Agora, o perigo volta a rondar o Estado do Rio. Afinal, obras emergenciais e de contenção acabam não saindo das promessas e do papel. O mesmo já ocorreu no Sul do País, onde ainda hoje há quem espere pelo socorro governamental, pelo menos cinco anos depois de que chuvas torrenciais deixaram mortos e desabrigados. Porém, não há ação realmente séria para tentar conter este tipo de tragédia. Buscam-se, antes de tudo, frases de efeito e discursos com promessas que visam apenas o voto nas urnas a cada eleição. Porém, de prático, nada mais é feito.

A cada acontecimento funesto, autoridades federais, estaduais e municipais apresentam soluções e prometem destinar dinheiro para tal. E fica por isso mesmo. Até a próxima chuva desalojar e matar cidadãos que sonham apenas com condições melhores de sobrevivência. Esse cenário só vai mudar quando os entes públicos deste País passarem a se preocupar de forma realista. Enquanto governantes e legisladores se preocuparem mais com os votos nas urnas e menos com os donos deles, estaremos fadados a repetir este tipo de notícia sempre nesta mesma época.

Entra ano, sai ano, nada é feito que realmente beneficie as populações que moram em áreas de risco. Agora, quando as primeiras chuvas já causaram a morte de pelo menos quatro pessoas -- e especialistas não descartam a repetição da tragédia de 2011, pela falta de investimentos na região serrana do Rio --, mais uma vez o governo federal destina uma vultosa verba para o Estado para tentar amenizar o sofrimento das vítimas. Como tudo o que ocorre no Brasil, remedia-se apenas. A prevenção nunca é considerada. E mesmo quando se remedia o prejuízo, há um bem maior irrecuperável: as vidas que se perderam.

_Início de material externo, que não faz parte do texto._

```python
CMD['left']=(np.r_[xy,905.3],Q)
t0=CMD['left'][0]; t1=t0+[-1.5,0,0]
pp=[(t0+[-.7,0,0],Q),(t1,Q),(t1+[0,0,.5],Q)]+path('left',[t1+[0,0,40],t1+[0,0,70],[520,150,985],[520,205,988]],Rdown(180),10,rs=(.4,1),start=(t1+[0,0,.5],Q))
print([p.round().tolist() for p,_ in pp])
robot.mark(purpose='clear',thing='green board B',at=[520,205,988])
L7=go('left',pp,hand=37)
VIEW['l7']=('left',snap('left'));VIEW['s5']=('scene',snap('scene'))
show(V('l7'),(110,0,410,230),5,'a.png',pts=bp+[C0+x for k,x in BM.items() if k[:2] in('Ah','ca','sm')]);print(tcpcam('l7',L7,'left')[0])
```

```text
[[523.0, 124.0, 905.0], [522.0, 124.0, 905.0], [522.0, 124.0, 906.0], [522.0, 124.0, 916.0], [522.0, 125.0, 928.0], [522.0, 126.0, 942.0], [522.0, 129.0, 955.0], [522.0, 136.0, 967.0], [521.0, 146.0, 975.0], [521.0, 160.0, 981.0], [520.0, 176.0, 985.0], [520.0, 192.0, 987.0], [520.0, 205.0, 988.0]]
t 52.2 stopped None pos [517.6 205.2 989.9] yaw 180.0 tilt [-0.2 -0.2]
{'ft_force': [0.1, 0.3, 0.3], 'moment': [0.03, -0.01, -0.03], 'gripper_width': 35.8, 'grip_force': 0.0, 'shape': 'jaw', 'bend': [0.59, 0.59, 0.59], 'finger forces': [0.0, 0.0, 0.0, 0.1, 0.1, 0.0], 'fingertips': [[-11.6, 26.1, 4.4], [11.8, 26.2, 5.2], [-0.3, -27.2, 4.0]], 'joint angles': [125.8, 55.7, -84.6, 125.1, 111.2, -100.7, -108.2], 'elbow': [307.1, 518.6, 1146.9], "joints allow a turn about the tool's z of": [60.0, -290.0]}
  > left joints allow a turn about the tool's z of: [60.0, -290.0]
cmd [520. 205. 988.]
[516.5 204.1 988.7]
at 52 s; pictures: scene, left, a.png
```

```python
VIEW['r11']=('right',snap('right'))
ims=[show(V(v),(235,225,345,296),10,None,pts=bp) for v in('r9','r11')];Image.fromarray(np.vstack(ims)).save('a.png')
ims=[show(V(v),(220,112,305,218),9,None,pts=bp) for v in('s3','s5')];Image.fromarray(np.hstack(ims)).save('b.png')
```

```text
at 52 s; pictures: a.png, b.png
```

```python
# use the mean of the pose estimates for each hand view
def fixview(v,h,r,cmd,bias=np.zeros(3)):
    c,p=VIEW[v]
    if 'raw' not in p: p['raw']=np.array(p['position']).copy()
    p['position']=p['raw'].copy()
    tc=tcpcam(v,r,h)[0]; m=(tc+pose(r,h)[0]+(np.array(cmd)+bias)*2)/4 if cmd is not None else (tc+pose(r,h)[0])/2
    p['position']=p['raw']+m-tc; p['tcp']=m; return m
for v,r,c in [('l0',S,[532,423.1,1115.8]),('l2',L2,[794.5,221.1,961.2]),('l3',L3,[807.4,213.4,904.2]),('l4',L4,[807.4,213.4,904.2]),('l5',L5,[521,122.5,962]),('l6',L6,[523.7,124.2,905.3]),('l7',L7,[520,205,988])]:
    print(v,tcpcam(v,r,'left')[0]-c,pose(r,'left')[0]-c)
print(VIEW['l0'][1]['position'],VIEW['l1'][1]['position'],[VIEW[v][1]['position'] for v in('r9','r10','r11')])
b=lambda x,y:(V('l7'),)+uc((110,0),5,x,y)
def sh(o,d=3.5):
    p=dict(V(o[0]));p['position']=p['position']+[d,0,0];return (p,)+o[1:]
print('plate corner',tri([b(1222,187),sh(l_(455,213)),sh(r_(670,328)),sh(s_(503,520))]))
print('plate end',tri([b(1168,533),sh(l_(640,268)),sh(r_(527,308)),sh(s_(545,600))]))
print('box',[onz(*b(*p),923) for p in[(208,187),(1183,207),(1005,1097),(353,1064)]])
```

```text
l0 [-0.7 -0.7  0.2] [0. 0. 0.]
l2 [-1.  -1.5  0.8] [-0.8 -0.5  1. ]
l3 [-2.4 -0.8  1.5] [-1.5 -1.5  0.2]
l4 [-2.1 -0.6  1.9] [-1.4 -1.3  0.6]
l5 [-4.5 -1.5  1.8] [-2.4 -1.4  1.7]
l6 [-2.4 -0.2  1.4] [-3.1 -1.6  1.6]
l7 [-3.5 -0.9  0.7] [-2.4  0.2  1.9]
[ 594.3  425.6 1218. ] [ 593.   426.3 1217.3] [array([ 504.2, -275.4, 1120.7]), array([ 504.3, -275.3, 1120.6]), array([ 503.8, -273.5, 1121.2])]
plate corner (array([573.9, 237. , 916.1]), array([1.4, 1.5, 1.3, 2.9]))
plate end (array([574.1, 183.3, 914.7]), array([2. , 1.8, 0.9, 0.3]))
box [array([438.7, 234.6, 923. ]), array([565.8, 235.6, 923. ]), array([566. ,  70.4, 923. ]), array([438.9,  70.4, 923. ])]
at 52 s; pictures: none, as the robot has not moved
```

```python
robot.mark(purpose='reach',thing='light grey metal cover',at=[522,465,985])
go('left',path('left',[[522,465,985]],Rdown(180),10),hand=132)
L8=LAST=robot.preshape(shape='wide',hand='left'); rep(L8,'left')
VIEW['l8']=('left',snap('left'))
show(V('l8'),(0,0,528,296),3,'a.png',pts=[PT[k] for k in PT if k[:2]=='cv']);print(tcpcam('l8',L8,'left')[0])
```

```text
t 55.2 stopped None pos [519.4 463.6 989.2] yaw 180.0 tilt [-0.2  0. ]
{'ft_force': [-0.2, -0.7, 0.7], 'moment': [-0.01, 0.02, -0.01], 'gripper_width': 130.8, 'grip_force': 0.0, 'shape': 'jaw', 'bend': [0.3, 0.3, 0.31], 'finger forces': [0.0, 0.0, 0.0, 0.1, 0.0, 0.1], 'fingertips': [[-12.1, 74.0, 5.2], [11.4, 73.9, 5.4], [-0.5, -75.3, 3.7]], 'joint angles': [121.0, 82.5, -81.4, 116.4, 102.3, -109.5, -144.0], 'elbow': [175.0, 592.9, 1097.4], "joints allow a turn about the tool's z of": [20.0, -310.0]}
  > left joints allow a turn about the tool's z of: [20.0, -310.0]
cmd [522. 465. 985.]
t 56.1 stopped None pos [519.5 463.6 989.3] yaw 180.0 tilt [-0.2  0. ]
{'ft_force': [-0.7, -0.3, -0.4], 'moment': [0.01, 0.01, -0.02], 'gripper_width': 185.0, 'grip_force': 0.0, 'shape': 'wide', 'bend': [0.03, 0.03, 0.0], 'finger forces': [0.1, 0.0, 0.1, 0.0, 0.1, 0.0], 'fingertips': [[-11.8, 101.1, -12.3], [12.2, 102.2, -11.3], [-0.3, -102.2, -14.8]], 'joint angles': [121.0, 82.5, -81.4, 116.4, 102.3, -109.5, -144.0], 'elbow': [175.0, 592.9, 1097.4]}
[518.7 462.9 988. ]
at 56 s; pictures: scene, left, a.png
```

Não podemos mais assistir passivamente esta situação. O brasileiro precisa deixar de encarar com naturalidade os desvios de dinheiro público que ocorrem diariamente em nosso País. Desvia-se de quem precisa. Roubam-se os mais necessitados, prejudicando aqueles que são menos privilegiados. Há uma série de projetos capazes de minimizar o sofrimento dos residentes em áreas de risco, mas quase nenhum ainda foi colocado em prática. Enquanto as obras de estádios de futebol forem prioridade, dificilmente haverá uma solução para aqueles que, a cada chuva, perdem tudo: casa, bens e, principalmente, familiares.